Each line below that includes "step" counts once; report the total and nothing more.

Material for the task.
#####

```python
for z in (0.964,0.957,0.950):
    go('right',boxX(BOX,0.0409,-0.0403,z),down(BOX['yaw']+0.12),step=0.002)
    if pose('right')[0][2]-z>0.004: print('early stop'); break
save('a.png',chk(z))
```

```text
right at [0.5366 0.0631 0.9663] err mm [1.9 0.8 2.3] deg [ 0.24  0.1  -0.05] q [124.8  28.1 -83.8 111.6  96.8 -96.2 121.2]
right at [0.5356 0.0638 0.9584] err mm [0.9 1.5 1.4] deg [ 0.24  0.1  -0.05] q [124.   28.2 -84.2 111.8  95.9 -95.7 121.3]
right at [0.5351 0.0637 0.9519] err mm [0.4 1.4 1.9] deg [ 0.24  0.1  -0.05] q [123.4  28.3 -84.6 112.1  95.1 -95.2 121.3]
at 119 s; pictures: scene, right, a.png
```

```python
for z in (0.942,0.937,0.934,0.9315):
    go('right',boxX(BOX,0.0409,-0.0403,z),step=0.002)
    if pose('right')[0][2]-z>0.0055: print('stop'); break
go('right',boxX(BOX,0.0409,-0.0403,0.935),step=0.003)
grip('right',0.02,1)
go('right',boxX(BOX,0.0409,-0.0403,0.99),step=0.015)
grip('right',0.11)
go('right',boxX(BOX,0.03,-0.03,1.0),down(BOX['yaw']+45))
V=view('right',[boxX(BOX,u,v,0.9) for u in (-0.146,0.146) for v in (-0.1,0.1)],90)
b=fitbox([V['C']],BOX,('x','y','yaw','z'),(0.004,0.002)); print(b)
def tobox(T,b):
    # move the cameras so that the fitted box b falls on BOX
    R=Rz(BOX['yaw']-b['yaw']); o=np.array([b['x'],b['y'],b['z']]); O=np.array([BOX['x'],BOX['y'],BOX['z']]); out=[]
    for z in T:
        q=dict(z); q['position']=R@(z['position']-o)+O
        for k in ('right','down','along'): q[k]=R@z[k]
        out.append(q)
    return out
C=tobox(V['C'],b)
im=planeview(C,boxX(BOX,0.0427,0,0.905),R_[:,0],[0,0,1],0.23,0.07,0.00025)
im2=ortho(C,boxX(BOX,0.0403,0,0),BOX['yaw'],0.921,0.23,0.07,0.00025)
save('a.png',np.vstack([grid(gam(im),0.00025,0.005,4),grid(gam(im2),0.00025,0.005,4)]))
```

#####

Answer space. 4